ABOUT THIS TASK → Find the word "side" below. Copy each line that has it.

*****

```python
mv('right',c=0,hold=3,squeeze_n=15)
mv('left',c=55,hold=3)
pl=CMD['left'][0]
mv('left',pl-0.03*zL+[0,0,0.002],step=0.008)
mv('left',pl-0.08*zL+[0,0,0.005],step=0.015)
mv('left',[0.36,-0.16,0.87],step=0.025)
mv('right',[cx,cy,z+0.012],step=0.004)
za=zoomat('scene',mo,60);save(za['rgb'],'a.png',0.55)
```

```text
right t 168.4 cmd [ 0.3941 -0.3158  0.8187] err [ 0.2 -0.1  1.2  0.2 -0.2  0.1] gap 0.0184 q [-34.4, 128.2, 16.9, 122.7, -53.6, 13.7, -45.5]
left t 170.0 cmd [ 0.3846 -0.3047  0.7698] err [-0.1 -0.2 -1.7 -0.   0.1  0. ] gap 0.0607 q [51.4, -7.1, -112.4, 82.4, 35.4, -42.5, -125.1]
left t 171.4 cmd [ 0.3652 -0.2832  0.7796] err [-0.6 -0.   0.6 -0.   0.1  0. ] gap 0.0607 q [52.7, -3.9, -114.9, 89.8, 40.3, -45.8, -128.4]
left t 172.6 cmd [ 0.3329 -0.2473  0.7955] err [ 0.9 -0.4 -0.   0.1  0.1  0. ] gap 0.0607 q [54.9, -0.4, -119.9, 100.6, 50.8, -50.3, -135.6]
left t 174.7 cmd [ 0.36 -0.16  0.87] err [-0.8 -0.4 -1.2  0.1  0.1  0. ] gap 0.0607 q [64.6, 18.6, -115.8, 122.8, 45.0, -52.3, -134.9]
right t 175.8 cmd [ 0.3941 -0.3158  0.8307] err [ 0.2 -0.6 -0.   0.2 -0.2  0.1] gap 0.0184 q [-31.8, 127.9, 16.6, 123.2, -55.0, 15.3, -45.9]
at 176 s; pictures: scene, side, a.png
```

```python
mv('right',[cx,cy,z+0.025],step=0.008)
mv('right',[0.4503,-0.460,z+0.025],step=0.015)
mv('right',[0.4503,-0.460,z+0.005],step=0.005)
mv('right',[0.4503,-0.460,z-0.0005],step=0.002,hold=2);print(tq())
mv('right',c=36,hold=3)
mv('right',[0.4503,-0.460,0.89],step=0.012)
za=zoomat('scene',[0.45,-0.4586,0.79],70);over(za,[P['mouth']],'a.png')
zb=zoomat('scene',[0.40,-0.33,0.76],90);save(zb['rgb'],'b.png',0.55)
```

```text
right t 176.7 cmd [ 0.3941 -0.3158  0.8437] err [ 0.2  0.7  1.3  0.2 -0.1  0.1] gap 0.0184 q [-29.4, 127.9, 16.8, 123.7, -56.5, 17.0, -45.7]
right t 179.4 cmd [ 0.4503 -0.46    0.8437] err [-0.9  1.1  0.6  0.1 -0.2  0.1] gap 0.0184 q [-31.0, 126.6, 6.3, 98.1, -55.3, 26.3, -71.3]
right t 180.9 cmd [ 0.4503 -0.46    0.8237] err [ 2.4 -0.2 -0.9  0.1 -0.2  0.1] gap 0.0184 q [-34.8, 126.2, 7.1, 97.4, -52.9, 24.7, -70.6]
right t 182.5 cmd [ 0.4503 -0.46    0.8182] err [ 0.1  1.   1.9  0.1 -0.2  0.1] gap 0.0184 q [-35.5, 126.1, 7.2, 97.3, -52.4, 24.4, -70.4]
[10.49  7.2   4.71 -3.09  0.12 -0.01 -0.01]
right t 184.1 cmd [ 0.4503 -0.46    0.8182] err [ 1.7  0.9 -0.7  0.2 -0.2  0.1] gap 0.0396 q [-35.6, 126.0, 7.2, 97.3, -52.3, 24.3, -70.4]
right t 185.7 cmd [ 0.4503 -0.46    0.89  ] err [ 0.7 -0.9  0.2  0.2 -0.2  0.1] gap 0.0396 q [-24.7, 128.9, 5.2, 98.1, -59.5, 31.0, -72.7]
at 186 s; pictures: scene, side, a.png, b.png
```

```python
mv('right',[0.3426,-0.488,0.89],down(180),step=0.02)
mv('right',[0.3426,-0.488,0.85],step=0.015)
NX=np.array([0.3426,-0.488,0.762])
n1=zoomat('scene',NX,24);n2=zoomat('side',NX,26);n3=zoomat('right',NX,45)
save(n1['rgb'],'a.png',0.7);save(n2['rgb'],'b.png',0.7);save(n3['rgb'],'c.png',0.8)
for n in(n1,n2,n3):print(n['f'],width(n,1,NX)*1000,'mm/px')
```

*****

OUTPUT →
at 176 s; pictures: scene, side, a.png
at 186 s; pictures: scene, side, a.png, b.png
n1=zoomat('scene',NX,24);n2=zoomat('side',NX,26);n3=zoomat('right',NX,45)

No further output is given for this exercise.